See examples of scenario hooks in ./src/steps/hooks.ts. For a more advanced usage, configure hooks in ./config/hooks.config.ts.

You can customize existing hooks or implement your own. See the WebdriverIO documentation about hooks.

Configurations

Environment variables

The configurable options are set in the .env file.

Variable Usage
SELENIUM_VERSION Configure the version of selenium hub and nodes. Change this version if you want to run tests against a specific browser version. See the list of available selenium releases and browser versions.
SCREEN_WIDTH SCREEN_HEIGHT Configure browser window size.

WebdriverIO options

WebdriverIO specific options are all in ./config directory.
For example, to configure a default url change the baseUrl option in ./config/index.ts:

export const config = {
  runner: 'local',
  baseUrl: 'https://webdriver.io',
  ...

Debugging tests

There is a ./.vscode/launch.json file that has a debugger configuration for Visual Studio Code, but you can enable debugging in any other editor that supports integration with Node.js debugger.

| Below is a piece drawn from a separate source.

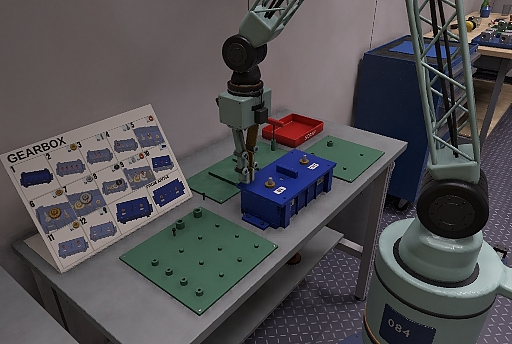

To debug a single feature file:

The test will start and run only the current file. Once started you can navigate to any .ts file and place a breakpoint.

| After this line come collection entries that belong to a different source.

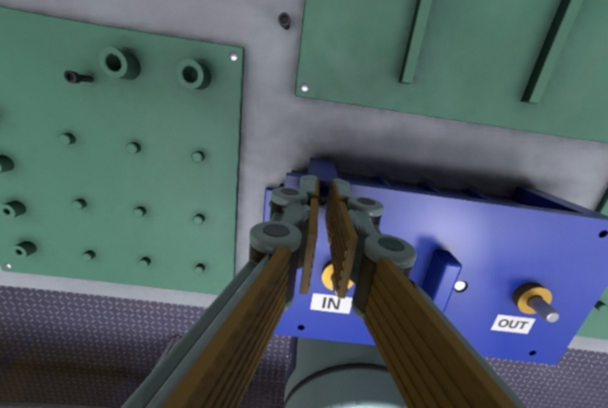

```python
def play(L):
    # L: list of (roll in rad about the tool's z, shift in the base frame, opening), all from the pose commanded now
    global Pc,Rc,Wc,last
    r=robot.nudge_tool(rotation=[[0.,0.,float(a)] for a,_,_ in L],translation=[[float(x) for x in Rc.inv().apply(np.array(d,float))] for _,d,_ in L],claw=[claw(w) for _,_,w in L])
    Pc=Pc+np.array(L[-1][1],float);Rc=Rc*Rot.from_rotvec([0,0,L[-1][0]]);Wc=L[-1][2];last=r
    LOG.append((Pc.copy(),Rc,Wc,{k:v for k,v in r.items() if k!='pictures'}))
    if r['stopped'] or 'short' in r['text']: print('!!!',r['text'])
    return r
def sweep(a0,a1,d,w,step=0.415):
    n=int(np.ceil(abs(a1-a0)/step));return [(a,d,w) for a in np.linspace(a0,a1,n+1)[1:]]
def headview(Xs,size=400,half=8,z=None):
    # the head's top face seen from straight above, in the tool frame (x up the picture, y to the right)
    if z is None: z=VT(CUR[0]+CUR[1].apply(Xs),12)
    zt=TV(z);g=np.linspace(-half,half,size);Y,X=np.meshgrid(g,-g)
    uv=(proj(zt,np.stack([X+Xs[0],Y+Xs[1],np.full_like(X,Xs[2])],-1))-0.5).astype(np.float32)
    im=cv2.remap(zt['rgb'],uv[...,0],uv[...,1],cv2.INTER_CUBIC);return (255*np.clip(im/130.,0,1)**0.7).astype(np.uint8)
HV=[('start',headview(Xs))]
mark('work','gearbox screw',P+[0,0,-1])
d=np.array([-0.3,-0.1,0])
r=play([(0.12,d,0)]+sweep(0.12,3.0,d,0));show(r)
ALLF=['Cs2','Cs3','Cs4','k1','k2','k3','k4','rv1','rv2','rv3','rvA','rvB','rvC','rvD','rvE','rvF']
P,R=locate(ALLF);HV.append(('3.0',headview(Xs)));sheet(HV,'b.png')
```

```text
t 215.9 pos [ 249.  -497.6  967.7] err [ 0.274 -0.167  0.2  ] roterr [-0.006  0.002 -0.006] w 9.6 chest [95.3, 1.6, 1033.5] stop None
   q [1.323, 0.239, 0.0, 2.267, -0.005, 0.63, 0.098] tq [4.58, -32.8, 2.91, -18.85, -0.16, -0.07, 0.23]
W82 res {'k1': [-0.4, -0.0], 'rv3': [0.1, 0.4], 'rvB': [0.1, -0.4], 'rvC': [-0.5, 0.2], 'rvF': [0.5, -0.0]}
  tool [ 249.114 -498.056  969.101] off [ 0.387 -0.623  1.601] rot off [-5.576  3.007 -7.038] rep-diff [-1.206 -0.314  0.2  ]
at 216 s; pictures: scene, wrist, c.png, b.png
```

To debug all files follow the same steps but use the Debug all tests option.

VNC support

In some cases, you might need to visually see the execution in the browser. That is possible thanks to docker selenium debug images that have XVFB and VNC server installed. Note that debug images are slower and are intended only for development mode.

Prerequisites

Download on your machine the VNC viewer.

Selenium Debug containers

If you already have docker selenium containers running, stop them:

npm run selenium:stop

Start selenium debug containers that enable the VNC support:

# starts the selenium containers with VNC support
npm run selenium:vnc

VNC connection options

Browser Connection options
Chrome 127.0.0.1:5900
Firefox 127.0.0.1:5901

Now you can connect and enter the remote session.

Running tests

Tests by default run in headless mode so that a browser window is not visually created. To run the tests with enabled browser window:

# runs the tests without headless option
npm run test:vnc

Note that even if you started selenium with VNC support, you need to run the test:vnc command to see the browsers visually.

Debugging with VNC support is also possible. If you’re using Visual Studio Code there are VNC Debug current test and VNC Debug all tests debugging configurations that work similar to configurations described in Debugging tests section.

To stop the debug containers use the same command:

npm run selenium:stop

CI integration

Integration with a CI tool is easy if it supports docker and docker-compose tools.
There is a Dockerfile to build an image that bundles Node.js, npm and tests. The docker-compose.ci.yml configures all the dependencies required to run the tests in containers:

docker-compose -f docker-compose.ci.yml up --abort-on-container-exit --exit-code-from node

There are npm scripts to avoid running long commands:

# only builds the Dockerfile image
npm run ci:build

# runs the tests in containers
npm run ci
CI Status Config Artifacts
CircleCI CircleCI ./.circleci/default.yml Report uploaded as artifacts that can be viewed directly in the browser.
Github Actions CI ./.github/workflows/main.yml Report files available as a downloadable zip in artifacts.
TravisCI Build Status ./.travis.yml You need to configure Amazon S3 account to enable artifacts.